Evolutionary relationship of the three SU variants found in cat #261. Phylogenetic trees were constructed by the MP method. Trees were drawn to scale, with the length being relative to the number of changes over the entire sequence. The percentage of replicate trees in which the associated taxa clustered together in the bootstrap test (1,000 replicates) is shown next to the branches. A) Relationships at the DNA level. MP tree length: 765. The codon positions included were 1st + 2nd + 3rd + noncoding. There were a total of 1,363 base positions in the final dataset of which 349 were parsimony-informative. B) Relationships at the protein level. MP tree length: 329. There were a total of 453 amino acid positions in the final dataset of which 121 were parsimony-informative. GenBank accession numbers of the sequences included in the phylogenetic analyses are noted in square brackets following the virus identity. SP261-III, KI261-I and KI261-II (depicted in bold) were derived from cat #261.

Figure 5

FeLV-A/Glasgow-1 and env variant loads in blood and tissue samples from cat #261. Loads of FeLV-A/Glasgow-1 and the env variants of cat #261 quantified by real-time PCR in the tissues collected upon necropsy (A to D) and in blood samples collected over the course of the last 14 months prior to sacrifice (E). A) Provirus loads of FeLV-A/Glasgow-1 and env variants in all tissues.
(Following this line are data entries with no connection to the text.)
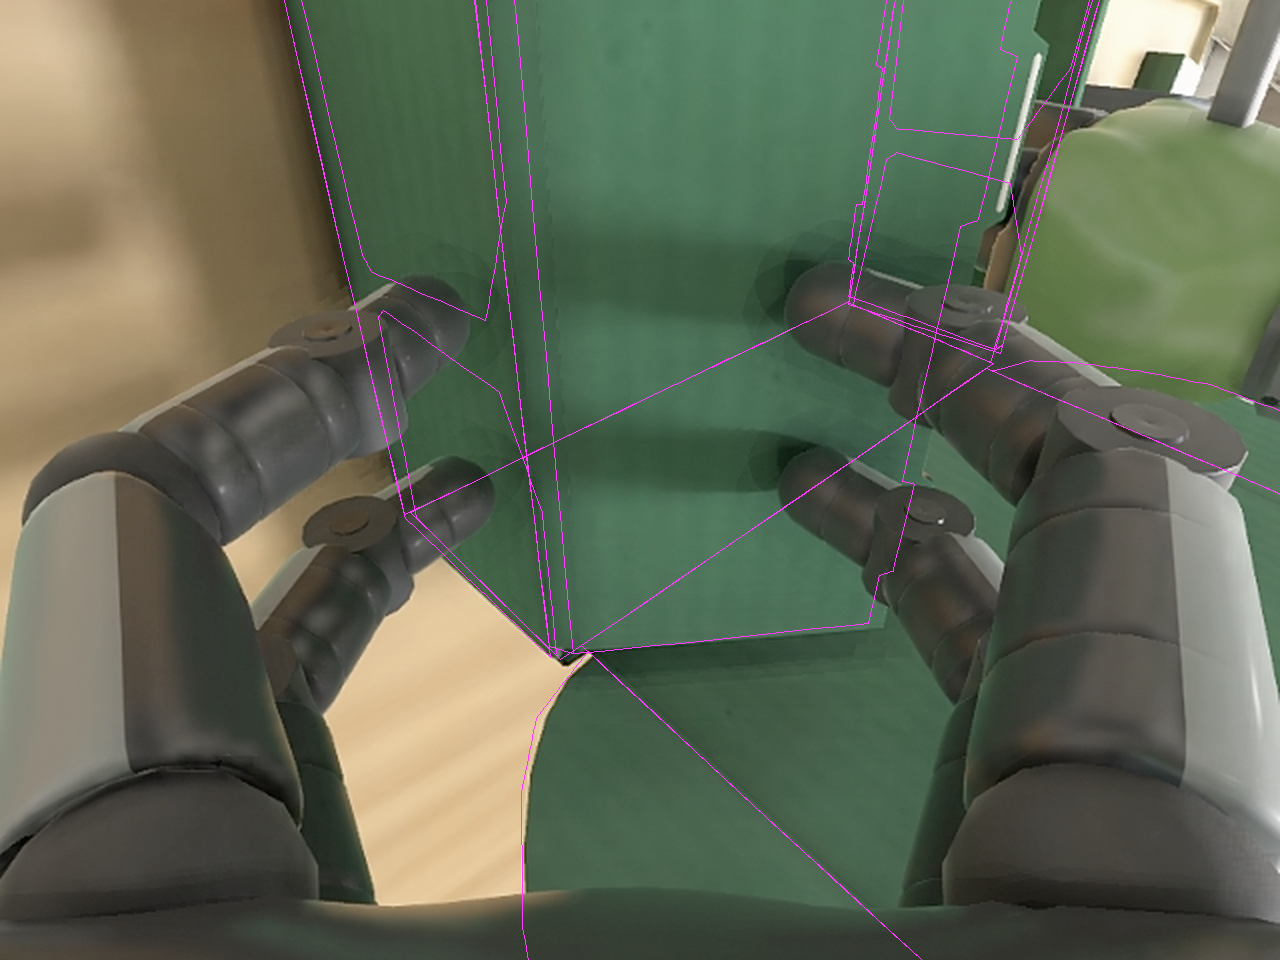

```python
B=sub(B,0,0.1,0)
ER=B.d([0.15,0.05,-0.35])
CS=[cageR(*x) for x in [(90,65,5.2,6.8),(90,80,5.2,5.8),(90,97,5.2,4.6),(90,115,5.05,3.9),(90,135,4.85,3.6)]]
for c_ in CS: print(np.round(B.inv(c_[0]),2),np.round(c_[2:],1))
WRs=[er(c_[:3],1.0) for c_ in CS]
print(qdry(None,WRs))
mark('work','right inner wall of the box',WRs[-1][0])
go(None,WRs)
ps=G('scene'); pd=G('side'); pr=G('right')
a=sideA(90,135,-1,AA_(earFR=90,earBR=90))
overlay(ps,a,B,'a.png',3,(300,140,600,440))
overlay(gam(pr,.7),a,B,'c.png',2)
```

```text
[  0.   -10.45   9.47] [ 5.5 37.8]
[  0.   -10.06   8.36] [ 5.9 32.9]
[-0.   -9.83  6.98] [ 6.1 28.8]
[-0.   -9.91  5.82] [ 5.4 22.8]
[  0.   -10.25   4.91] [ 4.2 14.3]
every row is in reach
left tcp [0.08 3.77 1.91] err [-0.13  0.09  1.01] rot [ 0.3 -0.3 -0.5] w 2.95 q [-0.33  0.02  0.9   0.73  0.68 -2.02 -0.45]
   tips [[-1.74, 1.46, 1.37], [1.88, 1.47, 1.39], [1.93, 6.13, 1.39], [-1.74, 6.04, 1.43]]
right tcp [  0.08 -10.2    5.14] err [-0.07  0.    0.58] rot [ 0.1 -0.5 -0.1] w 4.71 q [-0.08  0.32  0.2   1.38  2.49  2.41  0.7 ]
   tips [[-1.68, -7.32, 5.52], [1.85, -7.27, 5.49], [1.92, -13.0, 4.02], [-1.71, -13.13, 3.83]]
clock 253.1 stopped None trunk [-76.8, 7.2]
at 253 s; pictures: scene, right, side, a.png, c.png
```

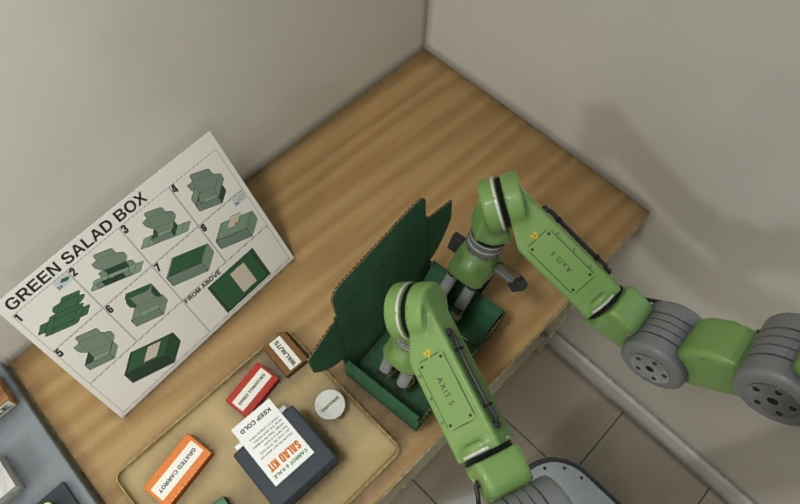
B) env variant provirus loads in tissues without (n = 9) and with (n = 18) apparent lymphoma. C) Viral (cDNA) FeLV-A/Glasgow-1 and env variant loads in all tissues. D) Viral (cDNA) env variant loads in tissues with and without apparent lymphoma. E) Time course of provirus loads of FeLV-A/Glasgow-1 and env variants in the blood of cat #261. Viral loads (C and D) were normalized using GAPDH. Provirus and viral loads (A to D) were tested for statistical significance using the Mann-Whitney U-test (p_MWU as indicated).